Благодаря необыкновенным способностям, он выдерживал экзамены, почти не работая.
Его нисколько не соблазнял пример младшего брата, вечно погруженного в книги.
«Ты находишь счастье в учении, – говорил он, – это твое дело. Я же терпеть не могу книг и счастлив лишь тогда, когда веселюсь. Всякий должен идти по своей собственной дороге для достижения цели жизни». В результате поведения старшего брата здоровье его сильно пошатнулось.
Он умер 56 лет от болезни сосудистой системы, вполне сознавая себя погибшим.
Он был очень несчастен в последние годы, так как у него в высшей степени сильно развилось чувство жизни. Он погиб жертвой своего неведения, потому что в юности не подозревал, что настоящее чувство жизни развивается поздно и в старости становится гораздо сильнее, чем в молодости.
Брат его точно так же не знал этой истины; но, поглощенный научными занятиями, он держался в стороне от обычных юношеских развлечений и вел умеренный образ жизни.
Благодаря такому поведению, он оставался полным сил и бодрости в то время, когда его бедный старший брат стал уже развалиной.
Я привожу этот пример не для того, чтобы лишний раз повторить всем известную истину, что умеренность приводит к лучшей старости, чем неумеренность, а для того, чтобы отметить значение знания эволюции жизненного инстинкта в течение индивидуального развития. Действительно, понятие это еще мало распространено.

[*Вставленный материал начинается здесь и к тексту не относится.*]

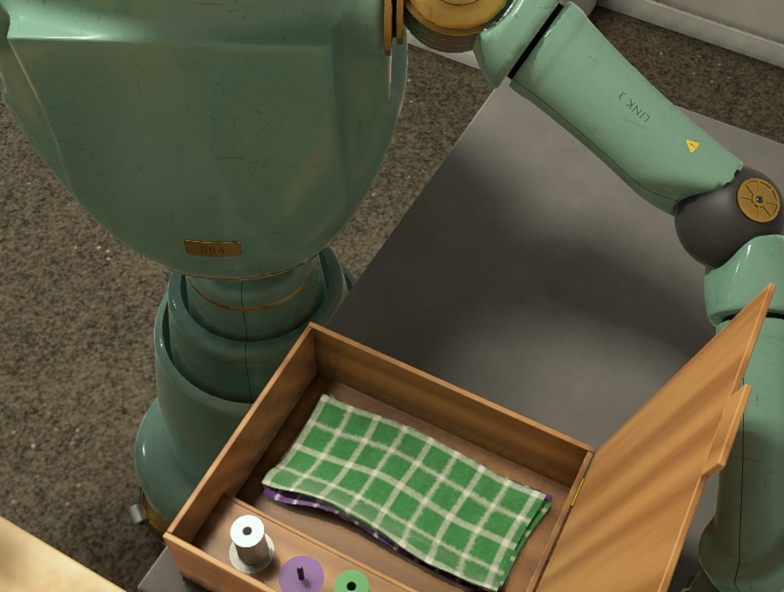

Я присутствовал при последних минутах жизни моего старшего брата (имя его было Иван Ильич, его смерть послужила темой для знаменитой повести Толстого «Смерть Ивана Ильича»). Сорокапятилетний брат мой, чувствуя приближение смерти от гнойного заражения, сохранил полную ясность своего большого ума. Пока я сидел у его изголовья, он сообщал мне свои размышления, преисполненные величайшим позитивизмом. Мысль о смерти долго страшила его. «Но так как все мы должны умереть», то он кончил тем, что «примирился, говоря себе, что, в сущности, между смертью в 45 лет или позднее – лишь одна количественная разница».
Это размышление, облегчившее страдание моего брата, не соответствует, однако, действительности. Чувство жизни очень различно в разные возрасты, и человек, продолжающий жить нормально после 45 лет, испытывает много ощущений, раньше неизвестных ему.